Program

Research Programs: Fellowships for University Teachers

Period of Performance

7/1/2012 - 6/30/2013

Funding Totals

$50,400.00 (approved)
$50,400.00 (awarded)


The Reception of Apocryphal Traditions: Bridging Islam and Christianity in the First Millennium

FAIN: FA-55681-11

Cornelia Bernadette Horn
St. Louis University (St. Louis, MO 63103-2097)

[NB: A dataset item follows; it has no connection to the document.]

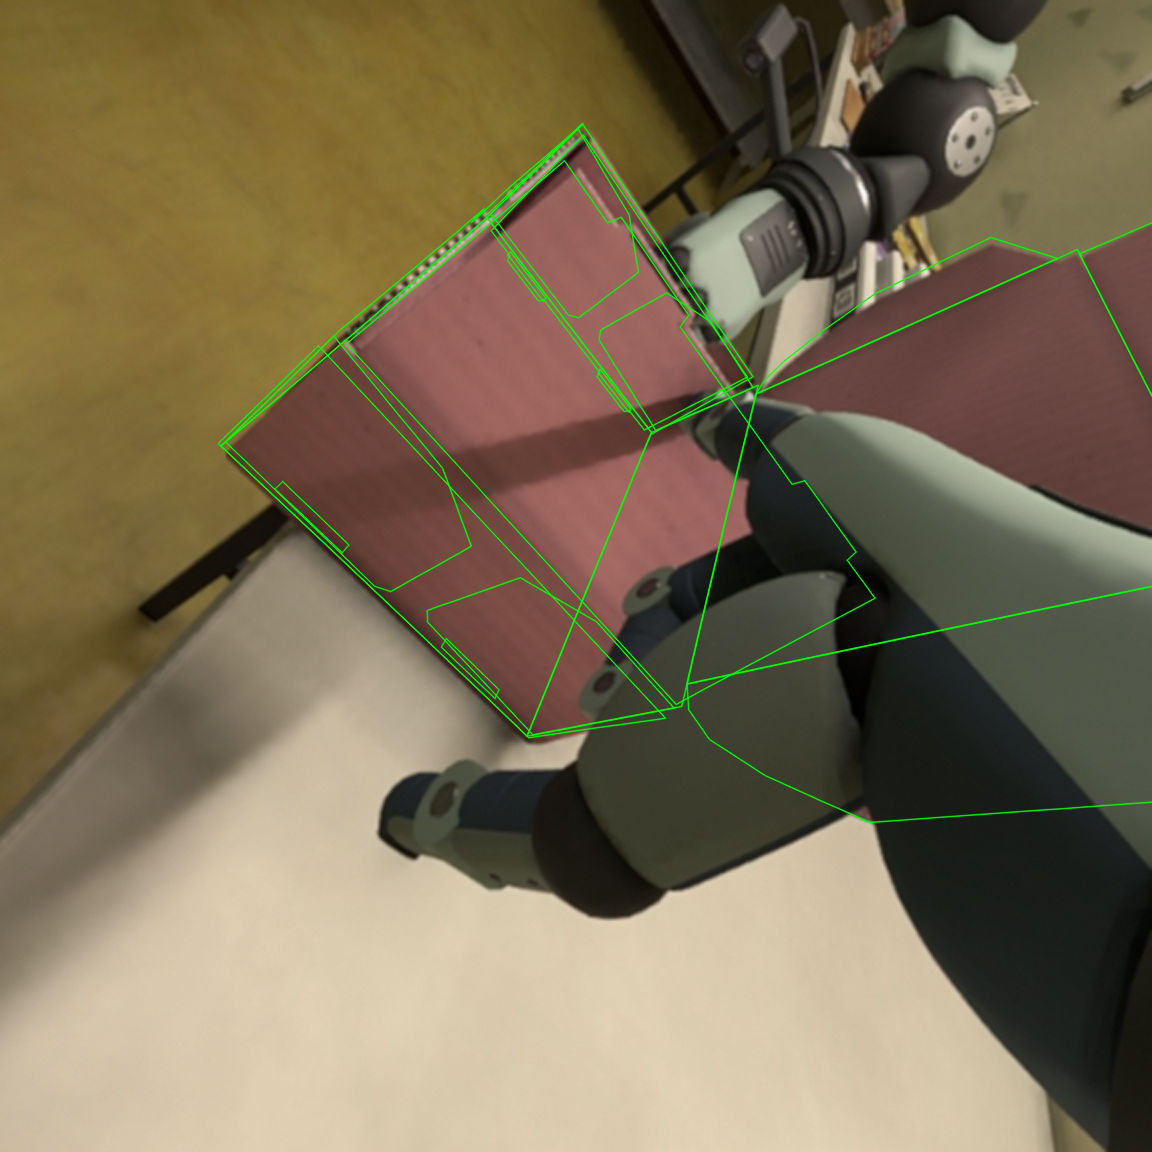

This scholarly monograph-in-progress examines the reception history of apocryphal texts in the first millennium C.E. It focuses on the interaction between Christian apocrypha and early Islamic texts. The transmission history of apocrypha includes their reception into Islam and their 'Islamicization,' i.e., the transformation of extra-Biblical stories into an Islamic framework. Thus, one side of this exchange consists of the study of how apocryphal texts were received into the Qur'an and other early Islamic literature. A complementary side investigates how ideas, notions, and images taken from early Islamic writings in turn shaped the development of Christian apocryphal literature, both of newly emerging texts and of texts that were rewritten under the influence of and in response to Islam. This work therefore also involves tracing the influence of the Islamic understanding of apocryphal texts on their Christian reception from the Islamic period onward.